Mary raised her eyes and looked out toward the fairgrounds. The snow-covered field was decorated with bright winter tents of all colors. Some of the tents were food tents; ladies selling pies, cakes, cornbread, and other baked goods. Other tents held livestock and horses. Some tents held winter games while some were set up to host events like the pie eating contest. Mary spotted a few campfires that had been lit; the campfires were sitting at comfortable intervals from one another, allowing all the brave hearts who were daring enough to accept the morning cold a chance to warm up without crowding each other. “I…guess I could,” she said, s
truggling to sound like her old self. “Have you seen William?”
“William?” Mrs. Johnson asked. “Ha, that bed bug won’t crawl out from his warm blanket until this afternoon. It’s like that every year. He arrives right when everyone is going home, ask a few questions, takes a photo or two, and then leaves.”

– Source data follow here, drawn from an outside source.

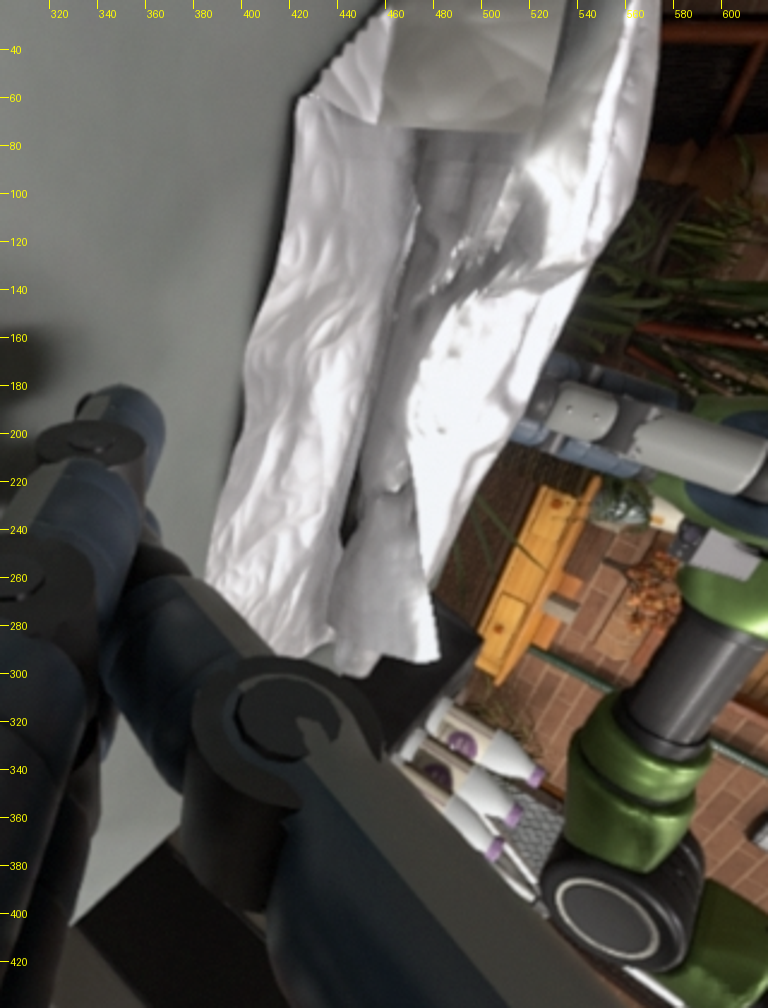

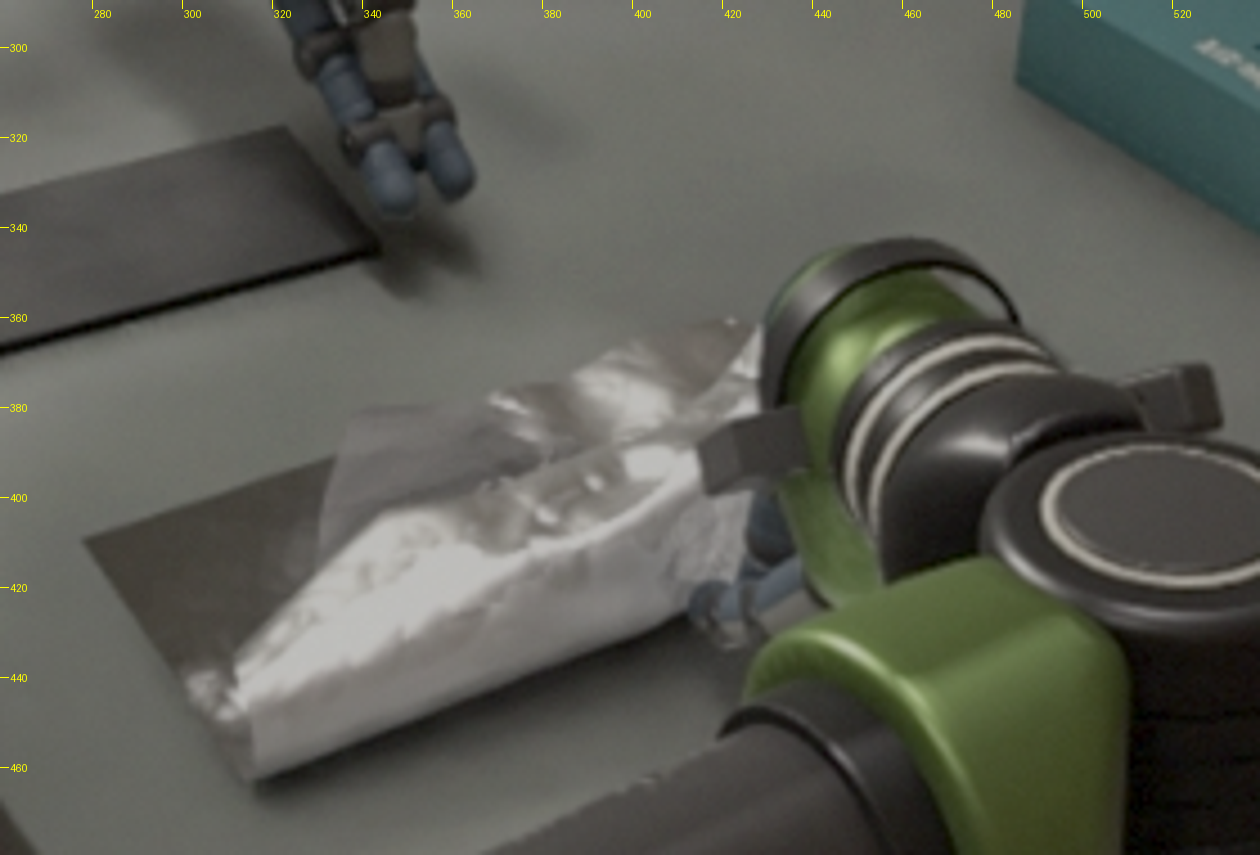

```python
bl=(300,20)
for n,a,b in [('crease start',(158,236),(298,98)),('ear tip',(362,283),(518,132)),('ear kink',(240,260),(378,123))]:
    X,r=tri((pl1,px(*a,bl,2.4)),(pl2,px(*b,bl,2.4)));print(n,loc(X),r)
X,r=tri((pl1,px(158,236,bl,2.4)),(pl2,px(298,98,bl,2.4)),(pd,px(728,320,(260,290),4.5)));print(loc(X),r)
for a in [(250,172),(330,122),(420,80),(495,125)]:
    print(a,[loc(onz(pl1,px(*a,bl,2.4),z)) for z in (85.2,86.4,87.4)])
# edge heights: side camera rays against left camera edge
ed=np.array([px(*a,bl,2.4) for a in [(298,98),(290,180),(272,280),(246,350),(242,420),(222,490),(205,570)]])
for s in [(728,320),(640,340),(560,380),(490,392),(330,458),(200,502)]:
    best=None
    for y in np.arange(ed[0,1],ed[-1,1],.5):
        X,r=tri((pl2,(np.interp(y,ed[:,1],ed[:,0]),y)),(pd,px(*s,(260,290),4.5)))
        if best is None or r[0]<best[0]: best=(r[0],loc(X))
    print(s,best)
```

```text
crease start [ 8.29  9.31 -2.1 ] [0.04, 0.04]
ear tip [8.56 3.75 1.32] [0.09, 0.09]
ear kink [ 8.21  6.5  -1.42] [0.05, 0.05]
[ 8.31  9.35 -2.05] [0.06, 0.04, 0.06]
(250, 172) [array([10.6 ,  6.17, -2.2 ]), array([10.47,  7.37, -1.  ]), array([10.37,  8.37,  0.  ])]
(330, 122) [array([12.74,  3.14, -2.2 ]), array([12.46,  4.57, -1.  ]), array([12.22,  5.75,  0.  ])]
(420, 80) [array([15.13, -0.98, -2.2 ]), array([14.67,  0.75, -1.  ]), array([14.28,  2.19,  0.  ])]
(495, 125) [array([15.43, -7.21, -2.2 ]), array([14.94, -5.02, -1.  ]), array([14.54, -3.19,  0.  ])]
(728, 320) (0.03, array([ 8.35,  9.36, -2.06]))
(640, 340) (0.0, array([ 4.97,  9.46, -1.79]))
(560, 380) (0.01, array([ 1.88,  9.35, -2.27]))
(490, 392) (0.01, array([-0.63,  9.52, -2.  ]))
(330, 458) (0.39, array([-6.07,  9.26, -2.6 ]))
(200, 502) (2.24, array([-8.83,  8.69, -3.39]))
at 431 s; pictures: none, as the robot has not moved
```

Mary winced. It was no secret that William disliked winter almost as much as Betty did. “I was hoping this year would be different and—” She stopped talking when her eyes spotted Loretta MacNight leave a blue and white tent with a tall stranger. Loretta was wearing a fancy white coat and a very expensive white winter hat that made her appear European instead of American. Mary knew that if Loretta was wearing her best that meant serious business. “Mrs. Johnson, who is that with Loretta MacNight?” Mary asked in a quick voice. She pointed at Loretta.
Mrs. Johnson turned and found Loretta with her eyes. “I don’t rightly know,” she answered Mary in a truthful voice. “It’s my business to stay away from Loretta MacNight. That woman is a sour pea that turns my stomach. I don’t go meddling in her business.”

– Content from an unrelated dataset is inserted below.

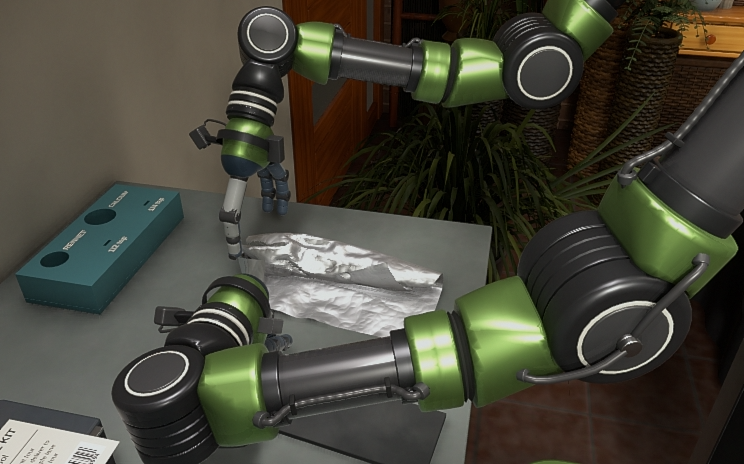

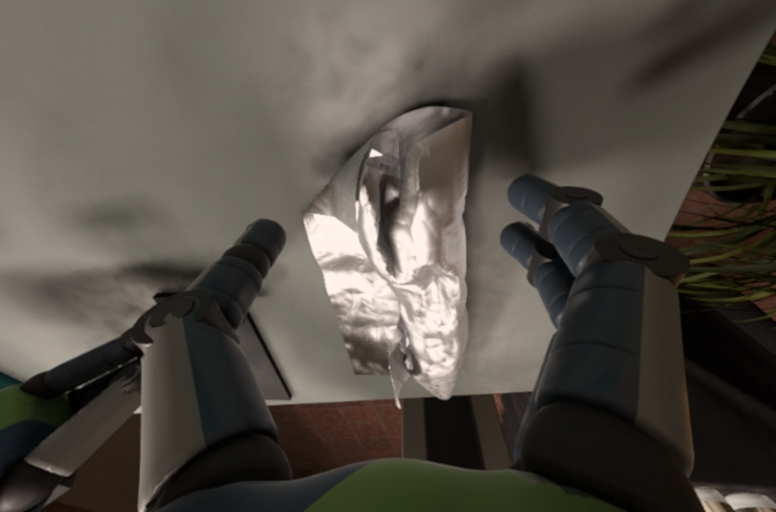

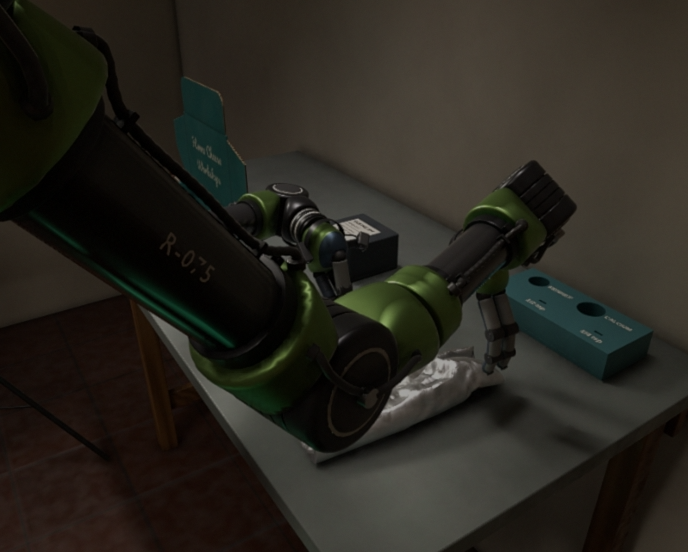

“I understand,” Mary said and decided to not bother with Loretta herself. So what if Loretta was with a stranger? Mary had her husband and the weather to worry about. Her interest in Loretta MacNight was quickly fading. “Well, I think I’ll go to the pie eating tent and get a good seat. I’ll walk around and enjoy the sights later.”
Mrs. Johnson studied Mary’s eyes. “What’s bothering you?” she asked. “Every year at this time you’re bouncing around like an excited child, Mary. You love the pie eating contest more than anyone I know. Why? Who knows? A bunch of men eating pies is very silly to me.”